Point Pelee National Park closed for annual deer cull

·2 min read

Point Pelee National Park is closed for two weeks for the annual deer cull, a partnership between the park and Caldwell First Nation to tackle deer overpopulation.

The park's superintendent said the hunt is done out of "absolute necessity."

Human-introduced changes to the sensitive ecosystem, including clearing the landscape, have driven natural predators out, causing the deer population to grow beyond what the ecosystem can handle, explained Maria Papoulias of Parks Canada.

"We no longer have things like wolves and bears and cougars that would have historically kept the deer population in check," Papoulias told Windsor Morning host Tony Doucette on Thursday.

"And that's why we have so many deer, and their population is growing unchecked here at Point Pelee," she said.

The overpopulation means deer are consuming and damaging the native plants faster than they can return, which Parks Canada says threatens the health of the ecosystem, including species at risk.

A recent helicopter count found there are about 80 to 90 deer in the park, Papoulias said. The ideal number is around 30, she said.

Management of the deer population is a collaboration between the park and Caldwell First Nation.

The hunt itself is done by Caldwell members along with park staff.

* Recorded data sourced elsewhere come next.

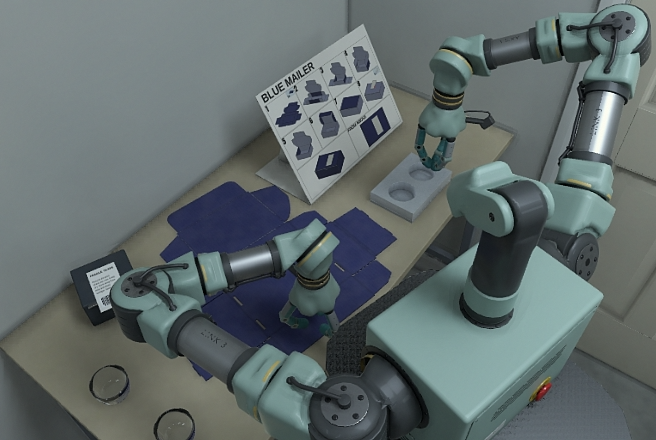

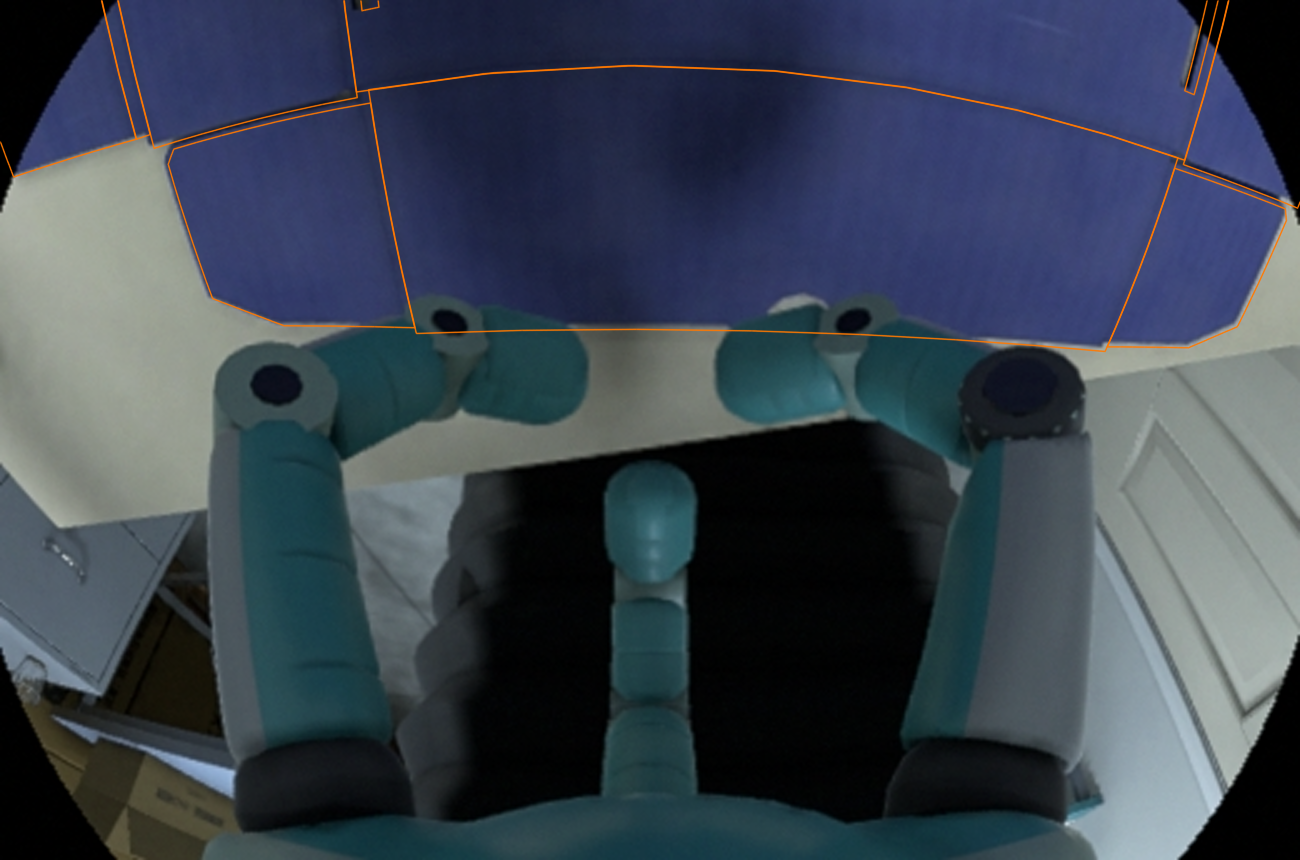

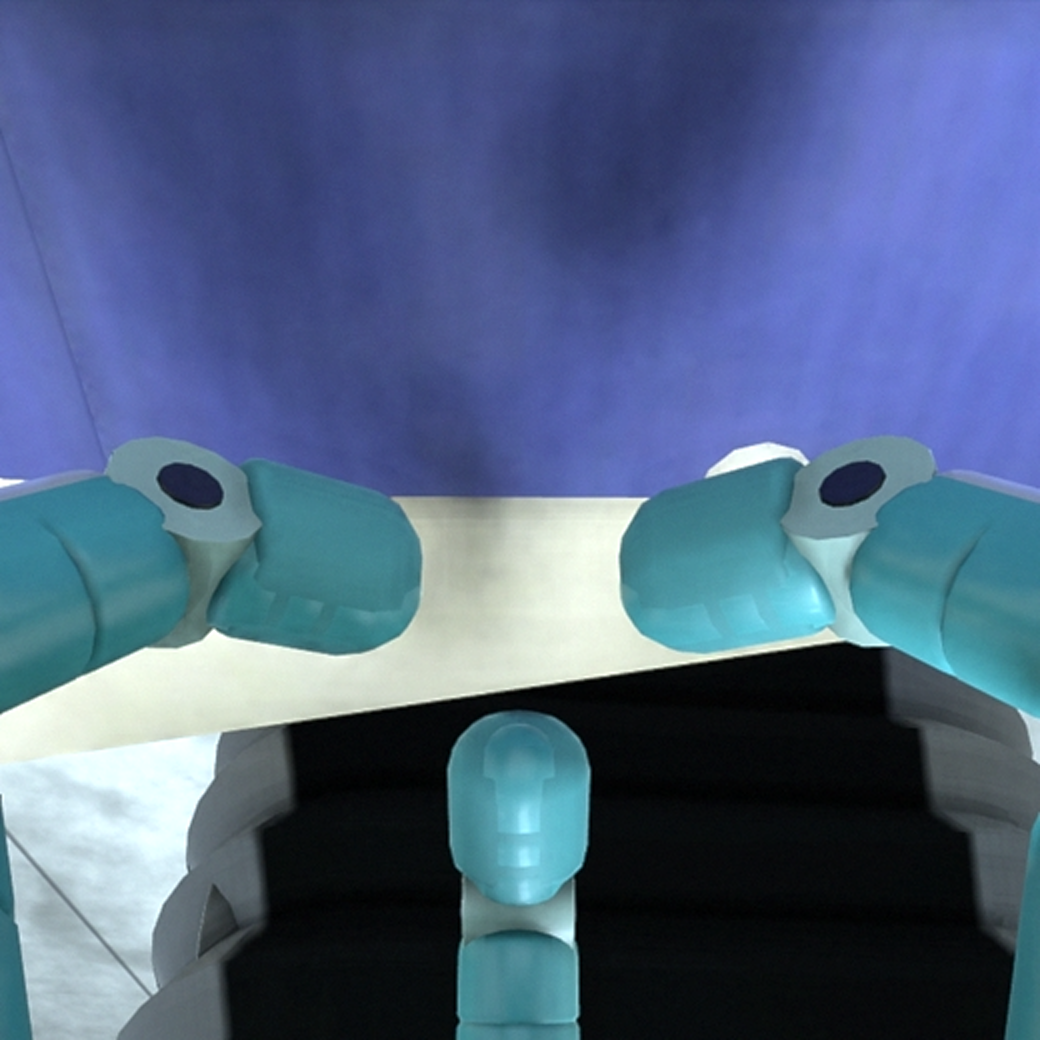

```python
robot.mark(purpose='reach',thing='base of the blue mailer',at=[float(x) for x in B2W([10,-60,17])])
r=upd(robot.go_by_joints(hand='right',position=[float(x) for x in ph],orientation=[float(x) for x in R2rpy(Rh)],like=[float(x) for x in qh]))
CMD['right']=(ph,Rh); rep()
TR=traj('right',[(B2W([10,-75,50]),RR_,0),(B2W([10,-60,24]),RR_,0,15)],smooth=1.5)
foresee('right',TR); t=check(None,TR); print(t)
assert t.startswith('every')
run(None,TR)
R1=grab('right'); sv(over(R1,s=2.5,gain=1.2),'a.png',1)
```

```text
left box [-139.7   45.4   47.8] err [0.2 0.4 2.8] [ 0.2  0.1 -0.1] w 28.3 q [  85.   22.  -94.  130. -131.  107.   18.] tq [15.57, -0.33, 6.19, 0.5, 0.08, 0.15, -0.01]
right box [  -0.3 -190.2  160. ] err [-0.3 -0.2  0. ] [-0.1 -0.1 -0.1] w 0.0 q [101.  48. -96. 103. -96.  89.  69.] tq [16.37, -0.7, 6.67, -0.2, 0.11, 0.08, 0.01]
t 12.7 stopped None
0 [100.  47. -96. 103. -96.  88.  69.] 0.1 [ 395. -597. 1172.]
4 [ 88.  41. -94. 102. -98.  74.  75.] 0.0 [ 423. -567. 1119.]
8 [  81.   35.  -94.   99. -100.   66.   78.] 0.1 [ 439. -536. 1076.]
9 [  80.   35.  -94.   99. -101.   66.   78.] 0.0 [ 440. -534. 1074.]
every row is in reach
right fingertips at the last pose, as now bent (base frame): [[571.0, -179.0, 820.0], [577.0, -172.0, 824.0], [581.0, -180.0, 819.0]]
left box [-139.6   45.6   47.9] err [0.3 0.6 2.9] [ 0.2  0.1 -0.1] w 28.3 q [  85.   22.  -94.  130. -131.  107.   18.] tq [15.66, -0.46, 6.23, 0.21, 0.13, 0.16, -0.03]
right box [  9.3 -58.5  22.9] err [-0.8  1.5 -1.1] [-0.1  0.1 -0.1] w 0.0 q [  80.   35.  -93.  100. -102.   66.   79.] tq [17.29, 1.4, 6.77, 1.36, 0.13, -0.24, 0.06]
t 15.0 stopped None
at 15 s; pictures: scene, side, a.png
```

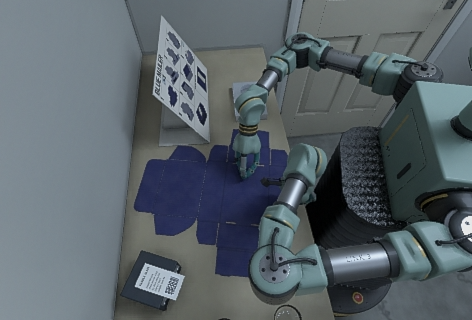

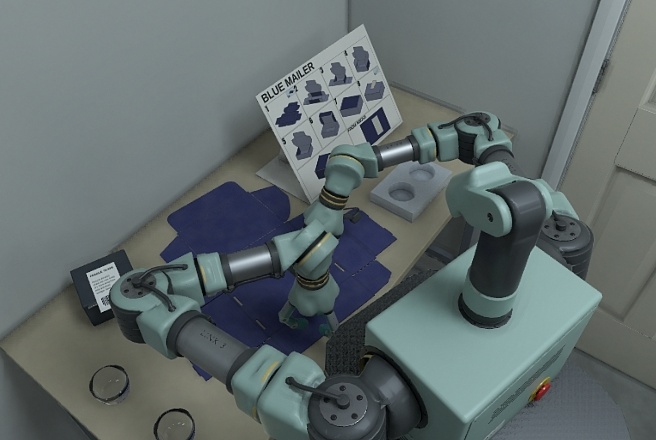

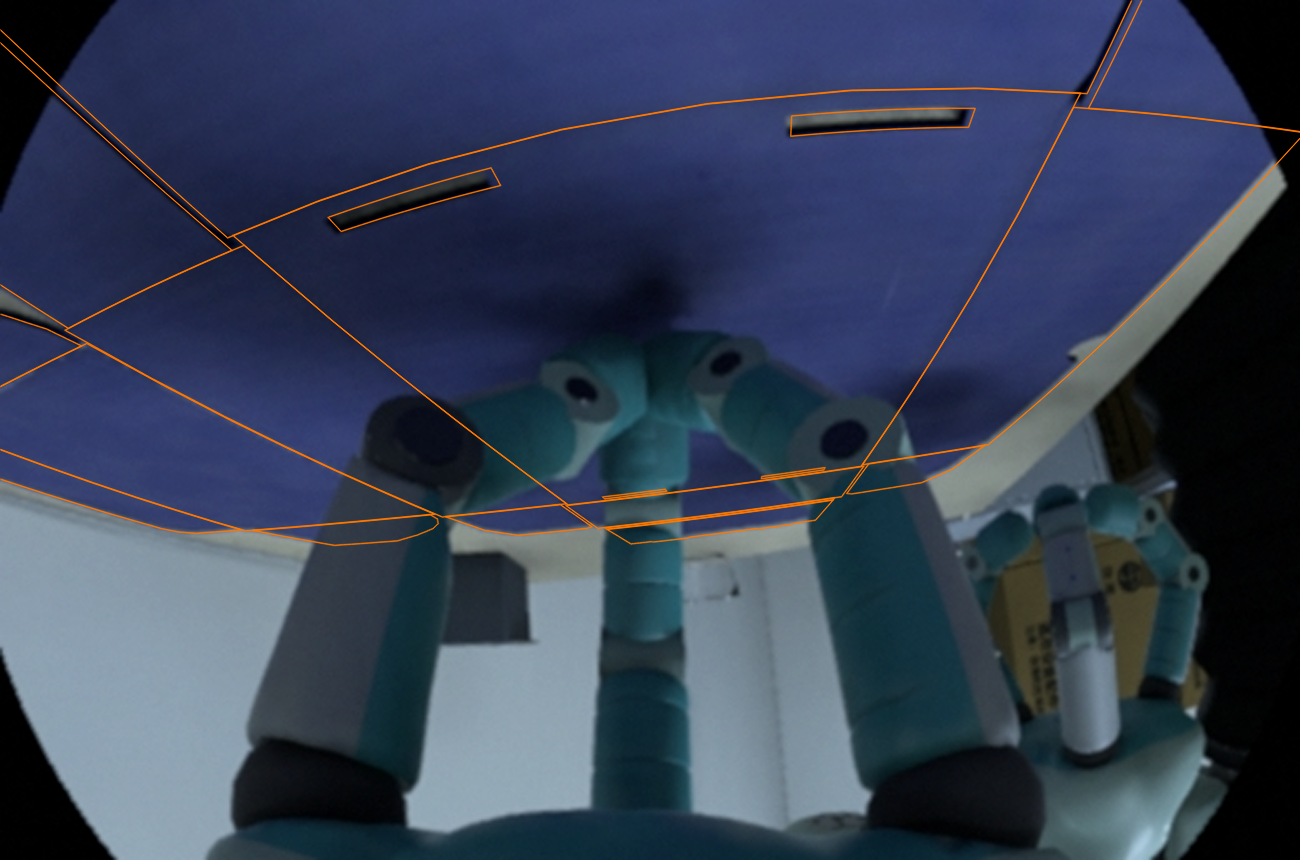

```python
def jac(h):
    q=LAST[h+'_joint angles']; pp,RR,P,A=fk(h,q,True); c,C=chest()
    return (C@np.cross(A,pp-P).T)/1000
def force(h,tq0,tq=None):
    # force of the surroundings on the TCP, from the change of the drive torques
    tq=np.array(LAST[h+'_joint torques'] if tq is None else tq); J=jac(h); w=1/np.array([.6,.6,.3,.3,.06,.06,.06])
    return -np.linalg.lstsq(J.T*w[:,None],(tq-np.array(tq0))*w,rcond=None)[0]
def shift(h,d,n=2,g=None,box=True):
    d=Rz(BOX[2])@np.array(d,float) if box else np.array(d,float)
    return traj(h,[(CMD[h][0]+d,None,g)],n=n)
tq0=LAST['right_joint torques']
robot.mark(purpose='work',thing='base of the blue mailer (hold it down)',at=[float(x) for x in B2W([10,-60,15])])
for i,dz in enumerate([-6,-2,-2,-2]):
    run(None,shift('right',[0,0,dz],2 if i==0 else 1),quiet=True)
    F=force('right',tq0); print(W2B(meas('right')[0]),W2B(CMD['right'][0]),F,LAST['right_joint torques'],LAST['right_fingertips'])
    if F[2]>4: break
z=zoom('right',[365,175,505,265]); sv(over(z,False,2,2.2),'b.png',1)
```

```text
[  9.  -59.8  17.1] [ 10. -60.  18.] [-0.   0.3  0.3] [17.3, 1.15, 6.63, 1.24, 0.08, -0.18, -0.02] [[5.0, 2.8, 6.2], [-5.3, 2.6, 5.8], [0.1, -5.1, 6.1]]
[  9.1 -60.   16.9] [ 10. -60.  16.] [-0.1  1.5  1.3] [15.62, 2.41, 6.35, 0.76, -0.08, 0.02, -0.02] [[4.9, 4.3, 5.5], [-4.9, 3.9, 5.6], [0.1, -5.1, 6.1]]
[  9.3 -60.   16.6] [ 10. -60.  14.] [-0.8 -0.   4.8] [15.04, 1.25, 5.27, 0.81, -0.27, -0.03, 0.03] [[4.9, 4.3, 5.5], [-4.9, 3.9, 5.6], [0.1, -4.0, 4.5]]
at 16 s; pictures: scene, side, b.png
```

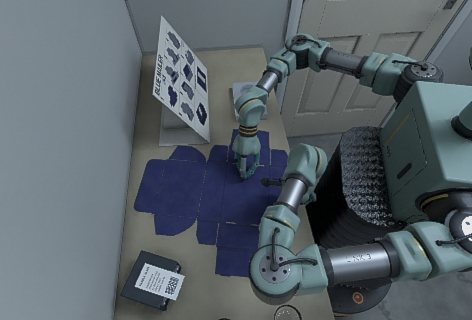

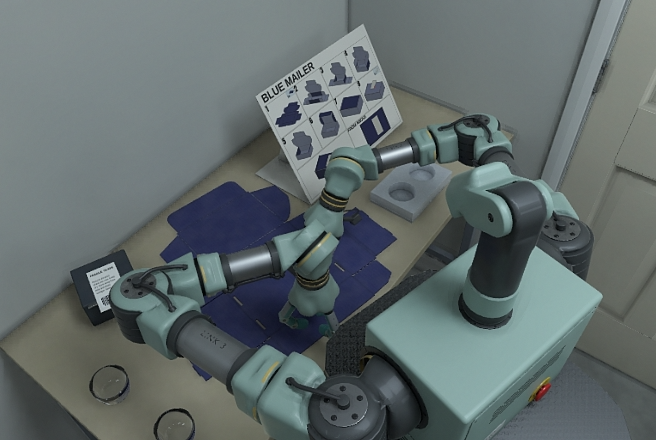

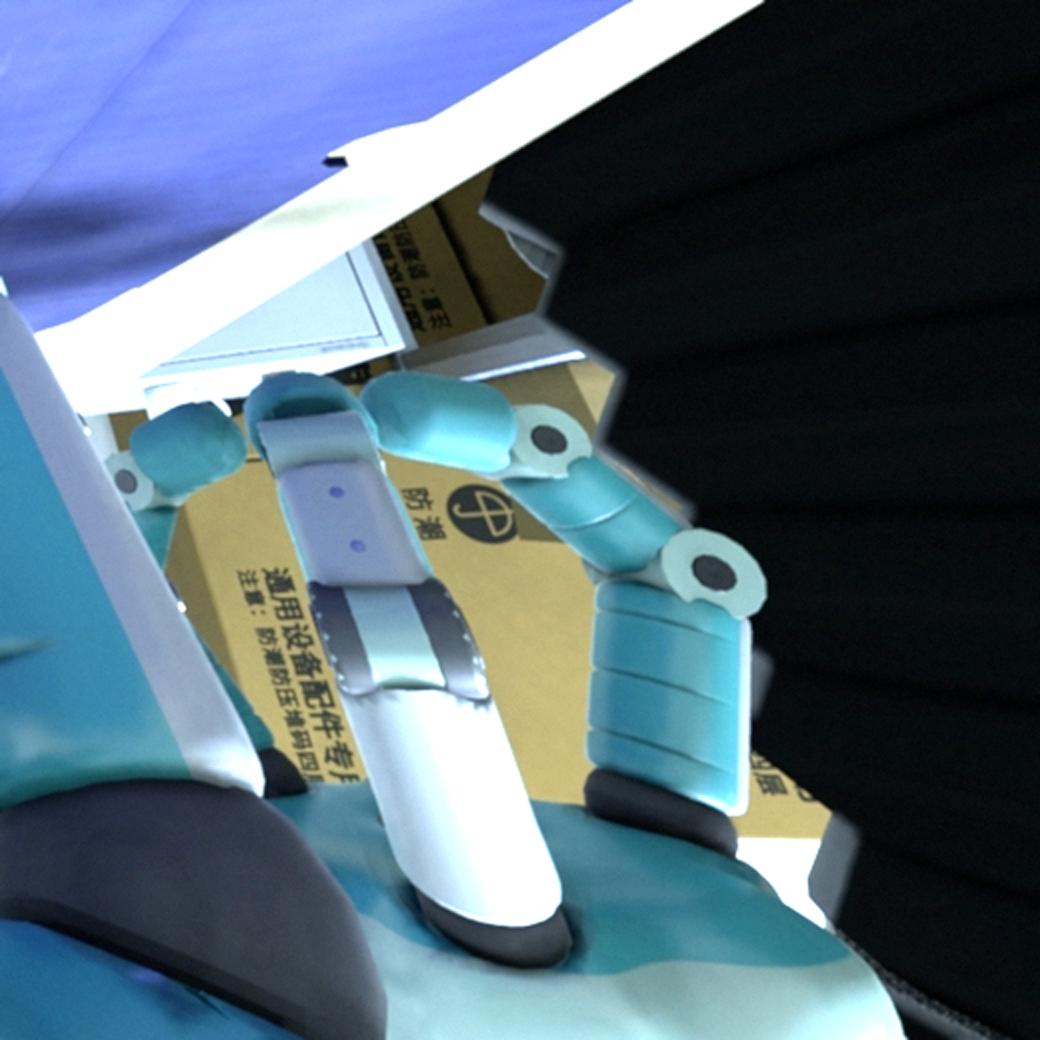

"It is our traditional home," said Nikki Van Oirschot, director of operations for Caldwell First Nation. "We were the original residents of what's now called Point Pelee National Park, and it is a source of traditional food for us as well."

The meat collected is distributed two or three times a year to seniors and vulnerable people first, and the hides are used to make moccasins and other crafts, she said.

This year's cull comes at a time when the park has been busier than usual. After being closed for a couple of months at the start of the COVID-19 pandemic, Papoulias said they have seen "quite large increases in our visitor numbers." In December, the park experienced more than a 50 per cent increase in visitors compared to December 2019.

Despite the increased popularity, she said they did not consider postponing or shortening the duration of this year's deer cull because of the negative effect it would have on the ecosystem.

The park closed to visitors on Jan. 7 and will reopen Jan. 22.